A Filtering method used to identify high-confidence early-stage and advanced AD protein changes. Proteins that were consistently altered in the same direction in each of the three AD clinical stages were identified (DEPs). Inconsistent proteins within a clinical stage were removed. Preclinical AD and MCI were combined to generate an early AD group. Pie charts specify the number of proteins that are increased/decreased in AD vs controls. Protein changes were filtered to identify high-confidence protein changes in early-stage and advanced AD (altered in ≥5 bulk tissue studies). B GO term (cellular component) network clusters, mapped to show clusters of similar GO terms which were manually annotated to show the overarching cellular component linked to major clusters of GO terms.

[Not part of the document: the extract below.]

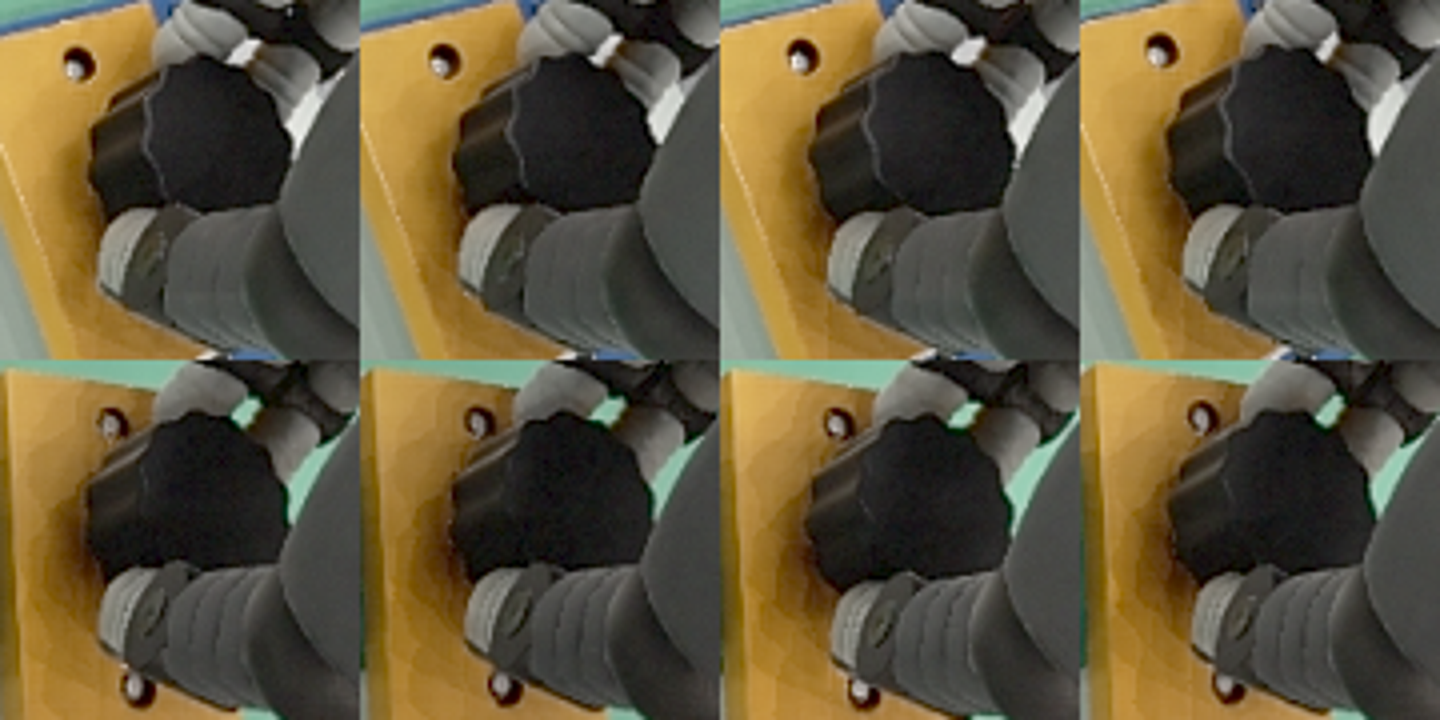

Each node represents a unique GO term. Node colour shows the proportion of proteins for each enriched GO term that were altered in early-stage AD (blue) and advanced AD (orange). AD Alzheimer’s disease, MCI mild cognitive impairment, DEPs differently expressed proteins.

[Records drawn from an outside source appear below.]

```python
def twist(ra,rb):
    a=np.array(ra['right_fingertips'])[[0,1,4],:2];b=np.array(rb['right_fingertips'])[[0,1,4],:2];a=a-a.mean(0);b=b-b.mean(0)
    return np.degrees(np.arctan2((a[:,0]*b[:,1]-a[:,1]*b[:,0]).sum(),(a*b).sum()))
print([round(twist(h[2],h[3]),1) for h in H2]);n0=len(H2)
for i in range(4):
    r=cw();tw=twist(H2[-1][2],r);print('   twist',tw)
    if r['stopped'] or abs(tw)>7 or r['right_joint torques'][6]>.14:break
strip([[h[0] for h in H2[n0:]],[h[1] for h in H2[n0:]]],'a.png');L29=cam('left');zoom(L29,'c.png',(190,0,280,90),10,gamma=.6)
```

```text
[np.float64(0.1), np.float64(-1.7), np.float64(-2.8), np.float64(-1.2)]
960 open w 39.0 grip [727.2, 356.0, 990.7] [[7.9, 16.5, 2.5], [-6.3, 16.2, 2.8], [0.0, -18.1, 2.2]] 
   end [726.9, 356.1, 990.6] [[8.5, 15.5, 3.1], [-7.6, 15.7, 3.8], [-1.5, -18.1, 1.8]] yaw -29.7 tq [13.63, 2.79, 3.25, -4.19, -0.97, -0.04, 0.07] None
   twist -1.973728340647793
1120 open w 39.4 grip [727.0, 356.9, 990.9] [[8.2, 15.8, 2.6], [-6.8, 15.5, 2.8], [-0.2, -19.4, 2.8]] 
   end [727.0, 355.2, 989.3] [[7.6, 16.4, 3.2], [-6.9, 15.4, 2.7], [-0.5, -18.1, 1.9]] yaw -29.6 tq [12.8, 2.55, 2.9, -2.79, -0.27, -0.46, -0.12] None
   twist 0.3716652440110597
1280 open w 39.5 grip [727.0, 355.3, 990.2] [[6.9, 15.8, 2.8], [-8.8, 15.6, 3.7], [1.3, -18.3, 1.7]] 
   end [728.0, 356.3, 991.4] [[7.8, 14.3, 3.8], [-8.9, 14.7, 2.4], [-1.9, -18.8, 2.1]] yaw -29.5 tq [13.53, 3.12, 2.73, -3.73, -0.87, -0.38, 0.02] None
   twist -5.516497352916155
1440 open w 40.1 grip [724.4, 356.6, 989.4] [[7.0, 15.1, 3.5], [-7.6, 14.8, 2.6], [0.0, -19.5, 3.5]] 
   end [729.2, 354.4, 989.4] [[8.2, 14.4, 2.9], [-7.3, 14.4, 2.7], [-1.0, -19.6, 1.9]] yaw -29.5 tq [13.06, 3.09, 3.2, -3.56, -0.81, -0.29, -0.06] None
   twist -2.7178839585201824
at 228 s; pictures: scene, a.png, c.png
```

Fig. 6. Comparison of protein changes in vulnerable and resistant brain regions.

A Filtering methodology used to identify high-confidence protein changes observed in vulnerable and resistant brain regions. Proteins were only considered high-confidence protein changes if they were altered in ≥5 bulk tissue studies. B distribution of protein changes into five types of protein changes: proteins increased (red) or decreased (yellow) in vulnerable regions only, proteins increased (green) or decreased (blue) in both vulnerable and resistant regions, proteins increased in resistant regions and decreased in vulnerable regions (purple). Proteins with the highest total NeuroPro score in each group are specified. AD: Alzheimer’s disease.

Fig. 7. Proposed pre-neuropathology protein changes.

A High-confidence protein changes were mapped to three successive phases of the disease: pre-neuropathology phase, early AD phase and advanced AD phase. The 64 proposed pre-neuropathology protein changes are identified by gene IDs. Text size reflects the total number of studies each protein has been reported to be significantly altered in (i.e. NeuroPro score). Orange text: proteins consistently increased in AD vs controls; blue text: proteins consistently decreased in AD vs controls. B 24 pre-neuropathology protein changes were synaptic proteins. Schematic highlights simplified key locations of each of these 24 altered proteins based on GO terms, noting the caveat that many of these proteins have multiple functions and locations within the synapse, which is not represented here. Twenty-two synaptic proteins were downregulated (blue text), while two synaptic proteins were upregulated (orange text). * indicates proteins that are reported to be located in both the pre- and post-synapse. For simplification, each protein is only highlighted once in either the pre- or post-synapse. AD Alzheimer’s disease.